When light enters a refractive medium, is speed changes according to the refractive index $n$ of the medium. The microscopic explanation for this relies on calculations involving waves.
There should also be an explanation in terms of photons, no?
Why does a photon slow down when it is in a refractive medium?
A photon is a state of the EM quantum field in vacuum. This state is massless and travels at $c$.
However when electrons are around the interaction between the photon and the electron entangles the photon state with the electron states and we end up with a mixed state called a polariton. This is a quasiparticle with an effective mass greater than zero so it travels at less than $c$.

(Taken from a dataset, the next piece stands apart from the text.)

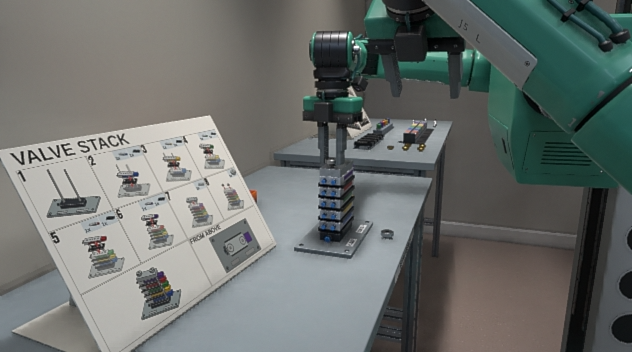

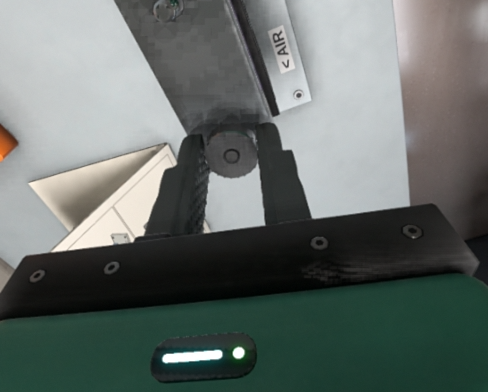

This is why photons in a dielectric medium travel at slower than the speed of light. It's because they are no longer photons but instead a mixed state of the photon with the electrons in the dielectric. However under normal circumstances the polariton definition is not a useful one because the mixing is small. It's only when the interaction is very strong, e.g. in a Bose-Einstein condensate, that it's useful to describe the propagation of the light in terms of polaritons. Under most circumstances the calssical treatment is the simplest and most accurate, and that's why it's normally used.
This is almost an exact duplicate of What is the mechanism behind the slowdown of light/photons in a transparent medium?.
However, this question is about the particle model and its relation to refraction.
The short answer is that sometimes it seems better to model light as a particle, sometimes as a wave; in this case it makes sense for most to model light as a wave. However, we must remember that the wave and particle models of light are just that; models. We find them as very handy models to describe our observations of light, and to make predictions based on those models, however ultimately the nature of light is quite an elusive concept. We seem to know a lot about, and at the same time don't know a lot about, light.
Nevertheless, a photon itself can be thought of as having its own wave signature describing its motion. In that case you come full circle to thinking about the interaction of a wave with a material again.